To build both simple linear regression model and multiple linear regression model.
With a given advertising data set we need to predict the sales revenue based on advertising spent through mediums such as TV, radio, and newspaper.
1.Scikit learn for calculating linear regression model.
2.Pandas for data management.
3.Numpy for mathematical calculations.
4.Seaborn for plotting data.
1.Datas were loaded and libraries where imported.
2.The data's were cleaned and pre-processed for further analysis removing unwanted columns.
3.Vizualised the data for model building using plots and looked at the disrtibutions of the predictors - TV ,Radio and newspaper.
4.Vizualised the correlation between predictor and response and created a heat map for corresponding correlation matrix.
5.The best feature is selected after predicting the relationship between the sales revenue and the expenditure on the various advertisment channels.
6.Creating a simple linear regression model using scikit learn ,With one predictor as X and response as y , a train_test_split module was used for sliting the data sets into train and test sets.
7.Intercept and coeffecients of the best fit line is predicted.
8.Determing y_pred and Plotting the best fit line.
9.Evaluating performance of algorithm.
1.Datas were loaded and libraries where imported.
2.Vizualise the data for analysis and for model building.Seaborn library was used to create scatter plots for each of the three features and the target.

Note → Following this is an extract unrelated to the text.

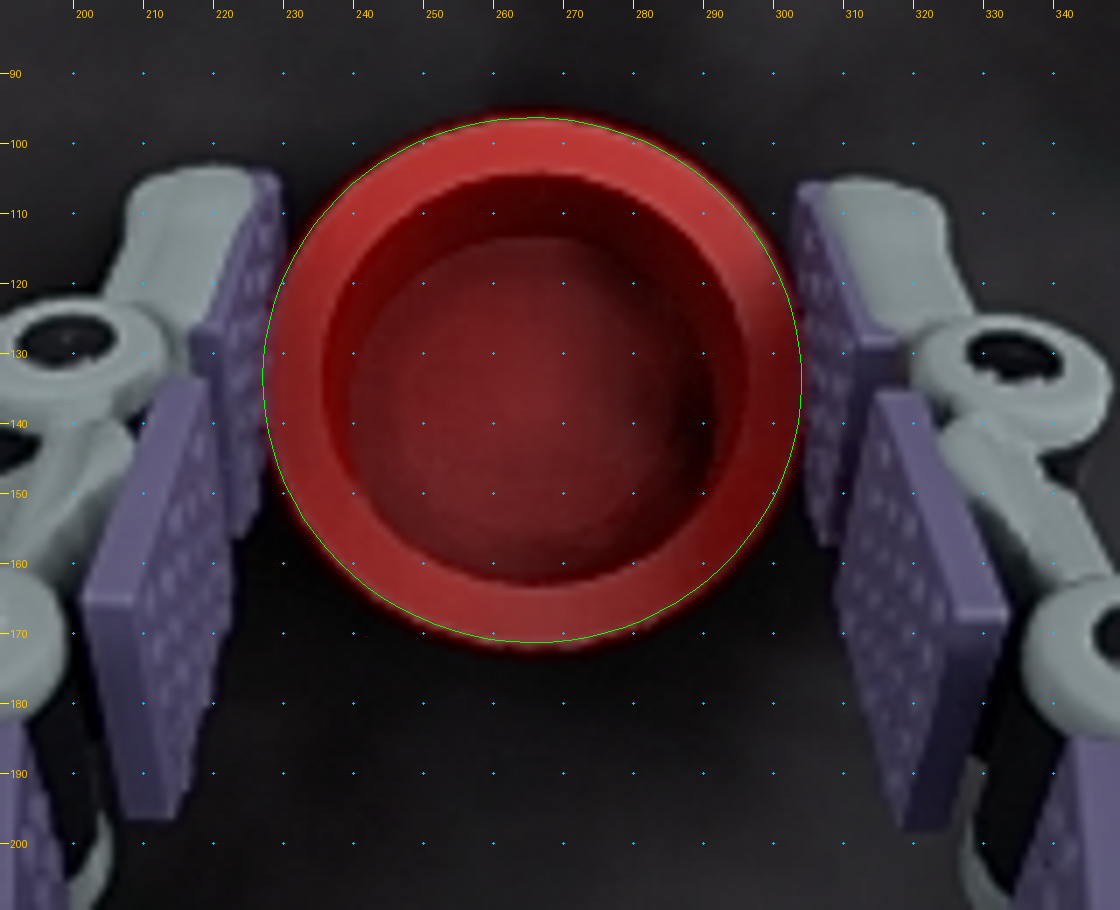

This is done to make qualitative observations about the linear or non-linear relationships between the features and the target.
3.To calculate multiple regression coefficient estimate.
4.Feature selection : To determine if all the features helps to determine target. R^2 score was used for feature selection.
5.Data split into training and test data. Two models where built one excluding the newspaper feature and the other model including all the predictors.Model fit and accuracy are determined for the two models using R^2 and RMSE and verify which model satisfy the condition :Maximum R^2 and minimum RMSE for best fit model.
6.To vizualize the residual error and prediction error Yellowbricks a scikit learn API was used.
7.From the previous analysis of the residuals, we concluded that we need to incorporate interaction terms due to the non-additive relationship between the features and target. Interaction effects is used to include a third feature by taking the product of the other two features in our model. This effect gives a better fit model with a minimum RMSE value.